Darkness: Finding God in the Silence of Holy Saturday
By Angel Atkinson, Open Arms Care Coordinator
Have you ever found yourself in complete darkness?
Not the kind when you close your eyes or turn off the lights… but real darkness. The kind that feels like utter despair. A solid black hole where you don’t know how you’re going to climb out—or if you even can. A weight so heavy it paralyzes you… something so overwhelming you feel like you can’t even breathe.
This, my church family, is grief.
When Grief Takes Over
When I lost my father, I felt this.
God had restored our relationship, and over the last few years, we had become extremely close. Then he was diagnosed with large cell lymphoma. His fight became my fight.

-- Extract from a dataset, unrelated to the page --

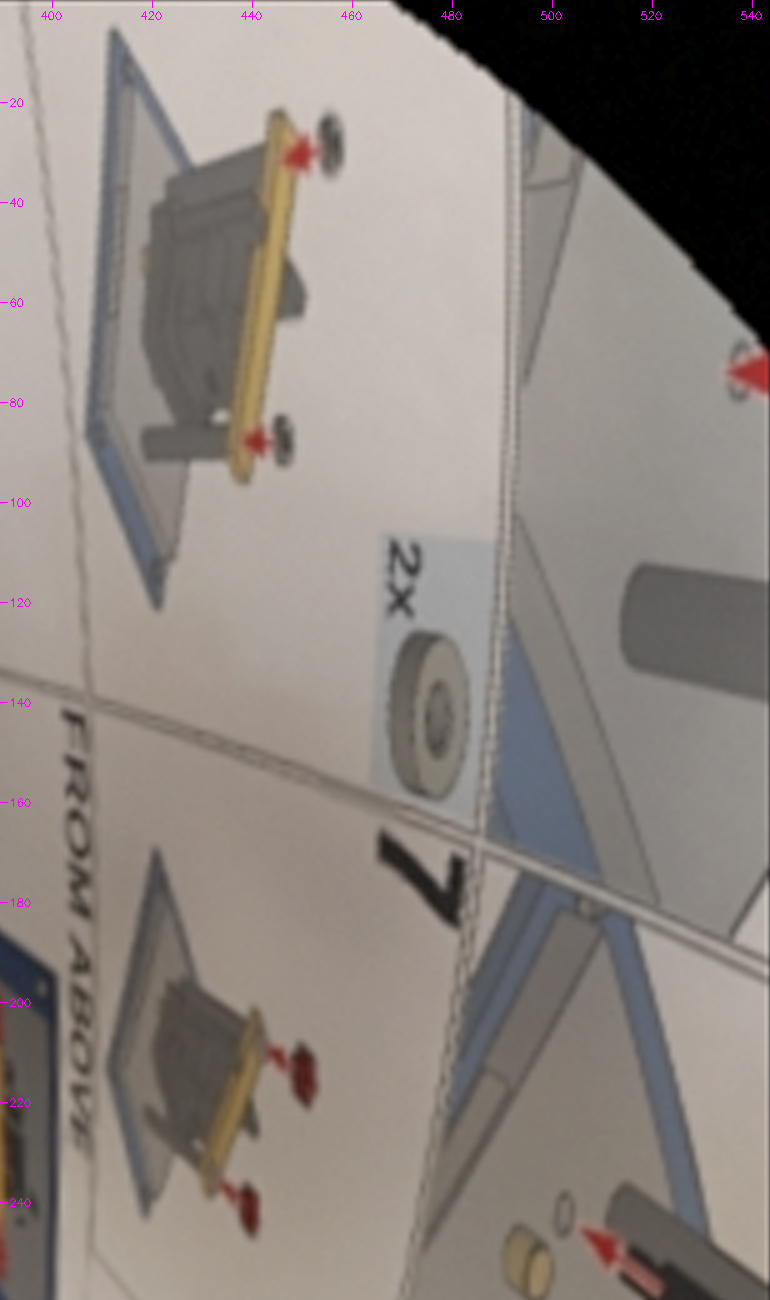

I quit my job so I could be with him. Day in and day out, for months, we went to the hospital for chemotherapy—three days a week. We spent hours together while he was hooked up to an IV, lying in that hospital bed. I was there to keep him company.
We ate lunch together. We watched episode after episode of Law & Order. We read the Bible. We talked.
And if I’m being honest… we avoided the reality. We were both terrified.
Then came five weeks of daily radiation. More long hours in Olean while he went through treatment. I wasn’t allowed in the room with him, but I did what I could. I pulled a chair up right outside the door so I would be the last thing he saw before they closed it—and the first thing he saw when it opened.
For five hours at a time, I sat there.
No bathroom breaks. No getting food. No distractions.
I did what he had to do… I stayed.
When Everything Changes in an Instant
A few years later, everything changed.
He was at home, changing a light bulb. He didn’t want to bother me while I was at work. The chair slipped out from under him, and he fell—headfirst onto the concrete floor.
He waited a few days, but the headache only got worse. Eventually, I took him to the ER. They admitted him with a concussion.
I knew something wasn’t right.
Three days later, he was unresponsive—like he was in a coma. Four days later, he was gone.
A hematoma on his brain had caused a stroke.
They had graciously placed us in a hospice room… but he never recovered.
He held me when I took my first breath.
And I held him as he took his last.
The Sound of Grief
I couldn’t think.
All I could do was scream.
I thought it was silent… but later I found out it wasn’t. My cries echoed through the hospital floor. No one tried to quiet me. Some of the nurses just stood there and cried with me. It was all they could do.
It felt like my life had been ripped out of me.
I fell into that black hole.
Life as I knew it would never be the same… and neither would I.
The Darkness of Holy Saturday
Holy Saturday feels like that.
It’s the quietest day of Holy Week.
Jesus is in the tomb. The disciples are scattered. Hope feels buried. Heaven seems silent.
“As evening approached, there came a rich man from Arimathea, named Joseph…
Joseph took the body, wrapped it in a clean linen cloth, and placed it in his own new tomb.”
— Matthew 27:57-60
Everything feels final.
Everything feels lost.
And yet… this is not the end.
God in the Middle of the Darkness
This kind of grief gives us a glimpse—just a glimpse—of what it feels like to be separated from God. When shame, guilt, and pain pull us away from Him, we can feel like we’re trapped in that same darkness.
We let our emotions lead us into a place so deep and so dark that we start to believe we can’t come back. That we’ve gone too far. That maybe even God can’t love us anymore.
But that is not true.
When we reach that place of despair—and we all do—we have to reach out and take hold of His hand.
He is faithful.
He will pull us out of that pit. He will clean us up. He never left us—not for a second. He is right there in the middle of it, feeling what we feel, holding us as we cry.
“For no one is cast off by the Lord forever.
Though He brings grief, He will show compassion,
so great is His unfailing love.”
— Lamentations 3:31–32
Even in the silence… God is still working.
“Weeping may stay for the night, but rejoicing comes in the morning.”
— Psalm 30:5
Come Home
So my friends… this Lenten season is about our living God.
A God so loving and so forgiving that even in what feels like your darkest sin, He is still reaching for you. He is still calling you. He is still ready to wrap His arms around you and say, “Come on in.”
Are you broken?
Are you overwhelmed with grief?
Are you facing something that makes you feel like you can’t go on?
Come.
Come to the Father.
He is waiting for you.
The God who died, was buried, and rose again… did that for you.
He loves you.
And He is calling you home—today, right now.
If you need prayer, don’t carry it alone. Reach out. We are here for you, and we love you.